Be safe and happy mate! Thank you for helping us out with this amazing hobby. And thank you for your response ! 👍
Greetings from Belgium !
I've been hanging wire in trees for decades, I've used bow and arrow with fishing reel mounted to the bow, potato guns, sling shots, but now for the last 10 years I use a spin caster fishing pole with a golf ball drilled through to tie the line, and can top 125' trees, and the ball won't get caught in the canopy coming down, and it's easier to see than fishing weights, then poke a hole in the end of the dacron cord to tie the line to, pull your dacron up, followed by wire, stranded # 10 or #12, make your way back to the house using other trees with a pulley to allow swaying of the trees, Palomar Engineering makes $4 pulleys that will last decades. Currently putting up a 567' for 160 meters along the edge of a forest here in Indiana. Most importantly, have fun!

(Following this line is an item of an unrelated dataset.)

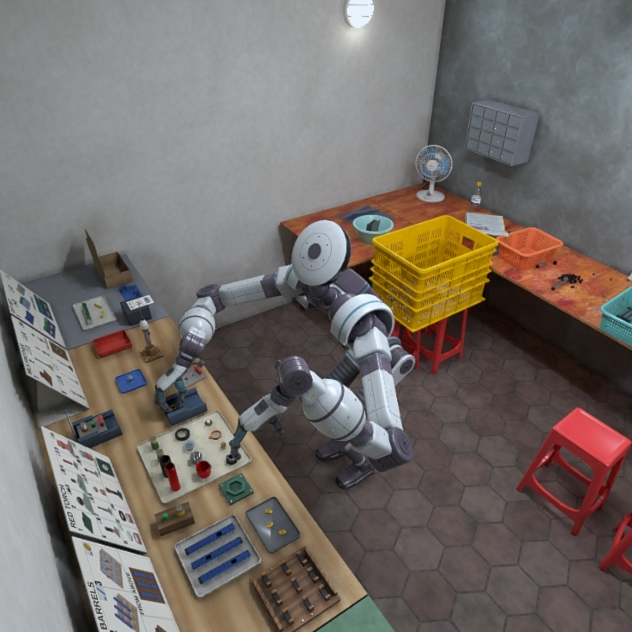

What a Great Ideal, A fishing Pole, I thought abought using my 300-pound Cross bow, I made from a car leaf spring, But I'm afraid it will Break the line, and the arrow will stick in someone's homes, Or them, a cheap arrow sticks all the way in a railroad tie, Its powerful, But thanks for the Ideal
If you go with the bow and arrow, cut the tip off the arrow, put 8 or 10 bb's in the arrow so when the arrow turns to come back down, the bb's will roll forward to the plug, i always broke off a golf tee to plug it, to get the arrow to start coming back down, but i found the arrow can get caught in limbs, so i stayed with the fishing pole idea. Now i do know hams that have taken a .22 caliber hunting dog practice duck to get over 200' trees or higher, but im a believer in the KISS THEORY, keep it simple stupid!@@brianbloom1799
Back in the late 1950’s,we always had an am radio in my bedroom.My favorite was between 9:30pm until-.When I used the radio,I tuned into the rock and roll stations.Our town radio went off at 8:30pm,both stations,I got a fine tuned(delicate touch)to Randy’s Record Shop in Nashville,Tn.I lived on a mountain top, in Mount Airy,N.C. About 400 miles to the east.Great times!
Don't forget you can still do this at night. I've picked up 650AM out of Nashville up near Lake Erie in Ohio at night, well over 400 miles to my home from their antenna.

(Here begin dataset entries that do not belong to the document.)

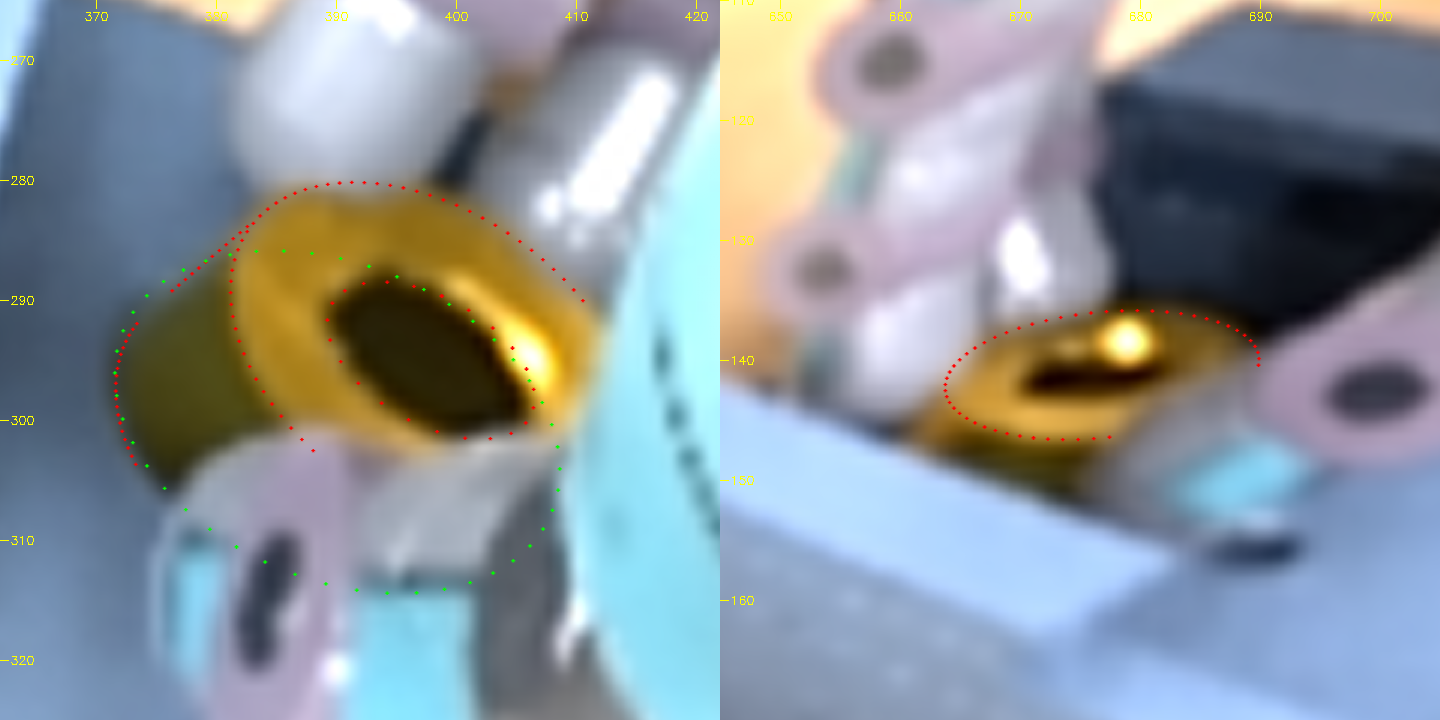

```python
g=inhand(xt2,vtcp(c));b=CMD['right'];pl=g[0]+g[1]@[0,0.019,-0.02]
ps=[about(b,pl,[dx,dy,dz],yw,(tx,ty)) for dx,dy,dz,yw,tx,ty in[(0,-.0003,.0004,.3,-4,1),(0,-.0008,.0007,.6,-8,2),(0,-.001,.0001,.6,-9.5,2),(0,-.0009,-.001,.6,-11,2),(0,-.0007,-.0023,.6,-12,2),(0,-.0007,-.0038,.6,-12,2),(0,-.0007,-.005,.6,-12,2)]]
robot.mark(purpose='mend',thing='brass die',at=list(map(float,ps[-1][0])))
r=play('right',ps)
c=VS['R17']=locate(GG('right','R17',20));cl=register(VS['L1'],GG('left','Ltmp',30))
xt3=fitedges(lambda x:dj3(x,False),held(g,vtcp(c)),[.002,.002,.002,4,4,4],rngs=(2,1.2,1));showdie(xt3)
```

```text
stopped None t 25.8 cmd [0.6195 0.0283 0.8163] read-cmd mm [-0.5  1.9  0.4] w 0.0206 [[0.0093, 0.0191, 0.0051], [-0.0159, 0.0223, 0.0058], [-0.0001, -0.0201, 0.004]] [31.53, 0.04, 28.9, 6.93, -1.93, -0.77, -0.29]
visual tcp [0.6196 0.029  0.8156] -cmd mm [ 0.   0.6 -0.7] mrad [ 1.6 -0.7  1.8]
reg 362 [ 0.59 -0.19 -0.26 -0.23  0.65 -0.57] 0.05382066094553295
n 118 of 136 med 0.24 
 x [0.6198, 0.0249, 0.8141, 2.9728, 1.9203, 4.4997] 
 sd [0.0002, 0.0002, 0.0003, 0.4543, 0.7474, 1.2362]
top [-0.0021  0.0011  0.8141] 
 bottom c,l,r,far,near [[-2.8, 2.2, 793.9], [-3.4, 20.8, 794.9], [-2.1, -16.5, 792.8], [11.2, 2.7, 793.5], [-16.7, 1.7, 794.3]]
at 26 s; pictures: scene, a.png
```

WPAQ and WSYD- Both have FM signals now also.
Hello from Alberta Canada!
I must say I'm learning a lot about radios and antennas from your channel.

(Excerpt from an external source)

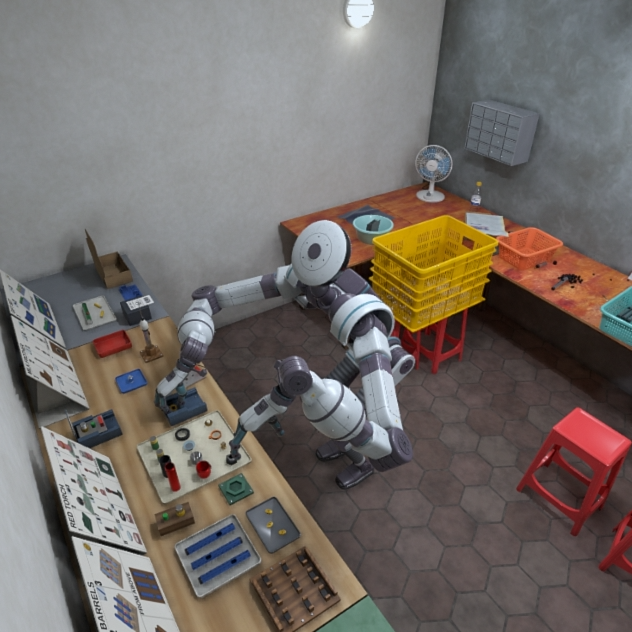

I listen to my am station radio because it's the only way I get to listen to Dr Charles Stanley and other christian speakers....
Nice job!👍
So here's how it's gone today: I was Youtubing vids to figure out how to fix the battery compartment door of my tiny Sony ICF-SW100. Shortwave radio was my go-to English language connection when I was living in Bavaria in the late '90s. I was into SW in my teens in the late 80's also. It reminded me of how much I loved listening to weird back of beyond broadcasts from tiny rooms, the other side of the world before the internet. It left a lot to the imagination and a bit like if Robinson Crusoe had lived a couple of hundred years later and had a radio.
Anyway, the research sent me down a rabbit hole, wondering if people still broadcast on SW. It's been an eye opener and I happened upon your channel just to understand the basics of it all again. I'm now hooked once more and have been going through your vids one after the other while I work. This is really good output man. Many thanks.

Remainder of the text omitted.